Frank backs up his sales pitch with scientific opinion, such as one study of moments of silence from the Georgia Institute for Prevention of Human Diseases and Accidents that pointed to “the potential beneficial impact on blood pressure and heart rate” on young people.

“I can’t say that I have done intensive investigation of how schools are doing with the program,” noted Israel Kalman, a school psychologist and director of Bullies to Buddies, a victim empowerment organization, “but as far as I can tell from what Avraham has passed on to me, every school that is using it is loving it.”
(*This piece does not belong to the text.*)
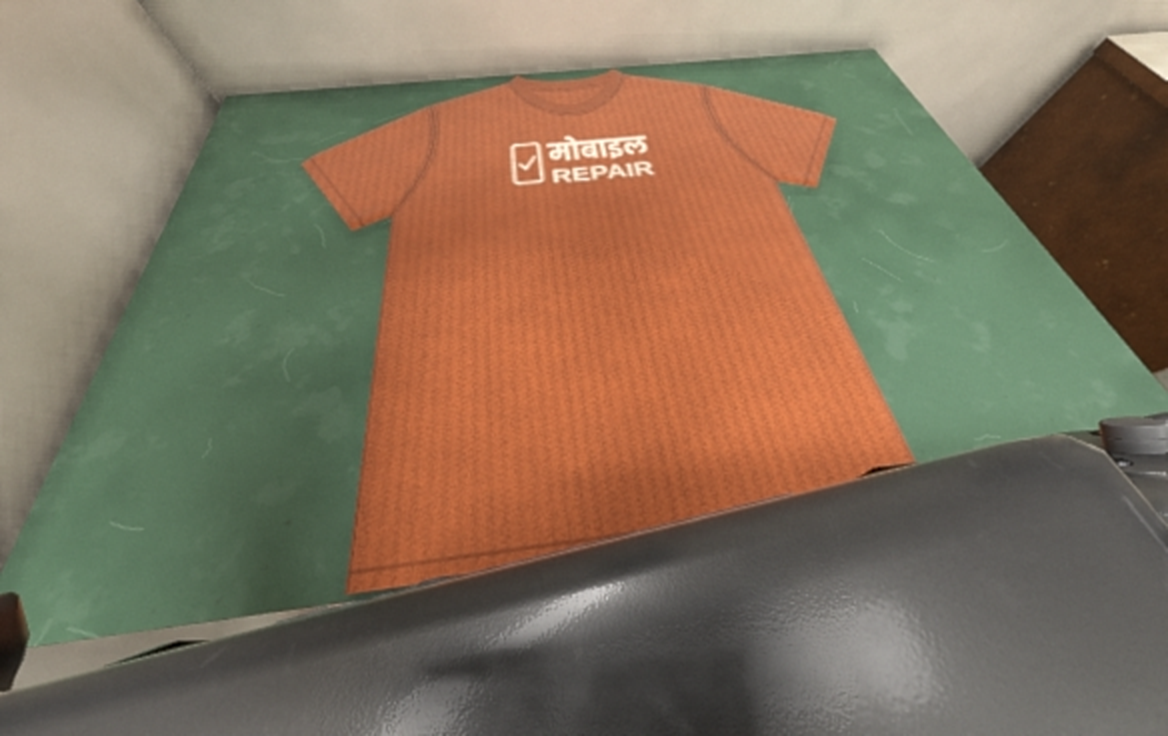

Most of all, Frank believes the challenges of contemporary schooling and family life are making his message heard.

For evidence he points to a typical morning at P.S. 191.

The moment of silence launches the school day, as it has since 2007, following a building-wide announcement over the public address system by the principal.

“Personally I love it,” said Sonia Witter-Clue, a P.S. 191 teacher’s aide. “It prepares the kids for what to think about for the rest of the day. It gives them a new outlook”

Second grader Jahir said he uses the time to “think about people,” such as a favored and deceased uncle.

“I think about how to achieve my goals in school and at home,” said fourth grader Ayonna, “and I think about how to succeed in life.”

Esther Davis, a teacher and coordinator of the moment of silence at the school, said, “With all their electronic distractions kids are over-stimulated. This gives them a chance to slow down and think.”